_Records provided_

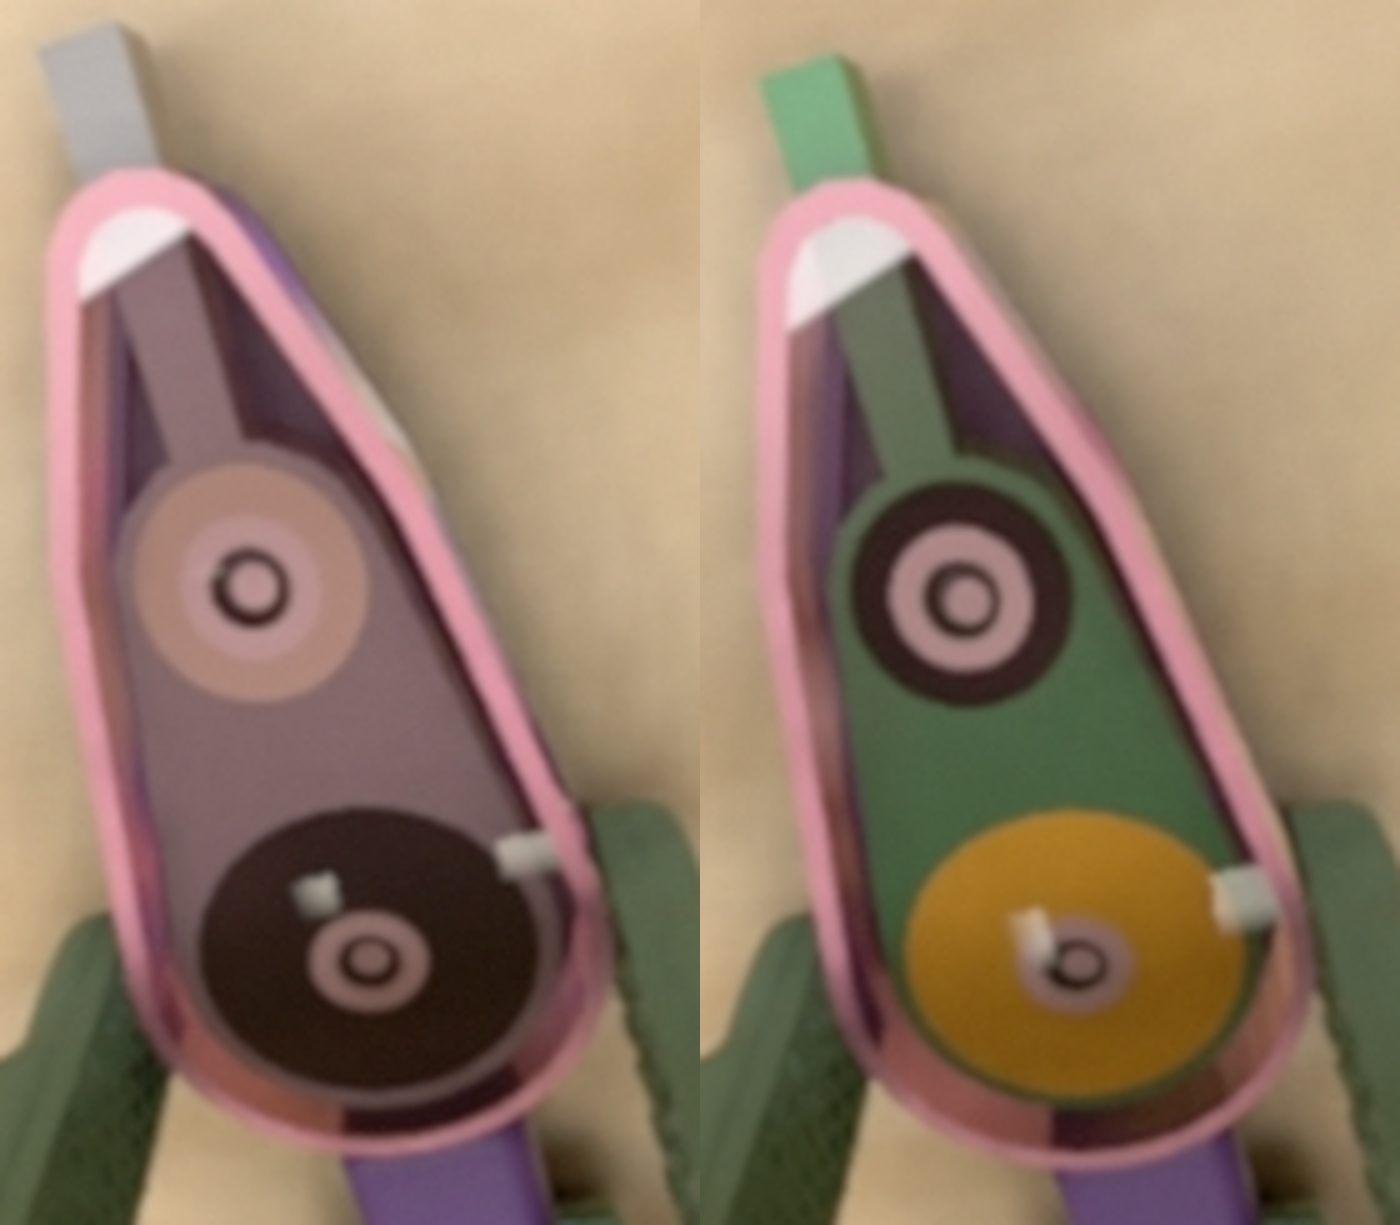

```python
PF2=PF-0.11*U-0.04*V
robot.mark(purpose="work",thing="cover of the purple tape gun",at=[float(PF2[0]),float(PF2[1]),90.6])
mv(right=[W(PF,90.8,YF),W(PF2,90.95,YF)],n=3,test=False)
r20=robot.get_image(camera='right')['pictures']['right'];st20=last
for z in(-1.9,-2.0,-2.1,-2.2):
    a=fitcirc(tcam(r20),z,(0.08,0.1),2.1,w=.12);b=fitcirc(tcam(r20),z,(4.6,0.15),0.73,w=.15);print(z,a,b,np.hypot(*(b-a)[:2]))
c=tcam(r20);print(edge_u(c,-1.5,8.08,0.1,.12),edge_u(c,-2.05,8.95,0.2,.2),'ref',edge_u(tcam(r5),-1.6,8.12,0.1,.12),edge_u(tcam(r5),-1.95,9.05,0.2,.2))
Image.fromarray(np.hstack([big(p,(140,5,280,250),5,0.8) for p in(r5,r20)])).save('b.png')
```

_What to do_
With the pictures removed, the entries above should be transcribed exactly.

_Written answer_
```python
PF2=PF-0.11*U-0.04*V
robot.mark(purpose="work",thing="cover of the purple tape gun",at=[float(PF2[0]),float(PF2[1]),90.6])
mv(right=[W(PF,90.8,YF),W(PF2,90.95,YF)],n=3,test=False)
r20=robot.get_image(camera='right')['pictures']['right'];st20=last
for z in(-1.9,-2.0,-2.1,-2.2):
    a=fitcirc(tcam(r20),z,(0.08,0.1),2.1,w=.12);b=fitcirc(tcam(r20),z,(4.6,0.15),0.73,w=.15);print(z,a,b,np.hypot(*(b-a)[:2]))
c=tcam(r20);print(edge_u(c,-1.5,8.08,0.1,.12),edge_u(c,-2.05,8.95,0.2,.2),'ref',edge_u(tcam(r5),-1.6,8.12,0.1,.12),edge_u(tcam(r5),-1.95,9.05,0.2,.2))
Image.fromarray(np.hstack([big(p,(140,5,280,250),5,0.8) for p in(r5,r20)])).save('b.png')
```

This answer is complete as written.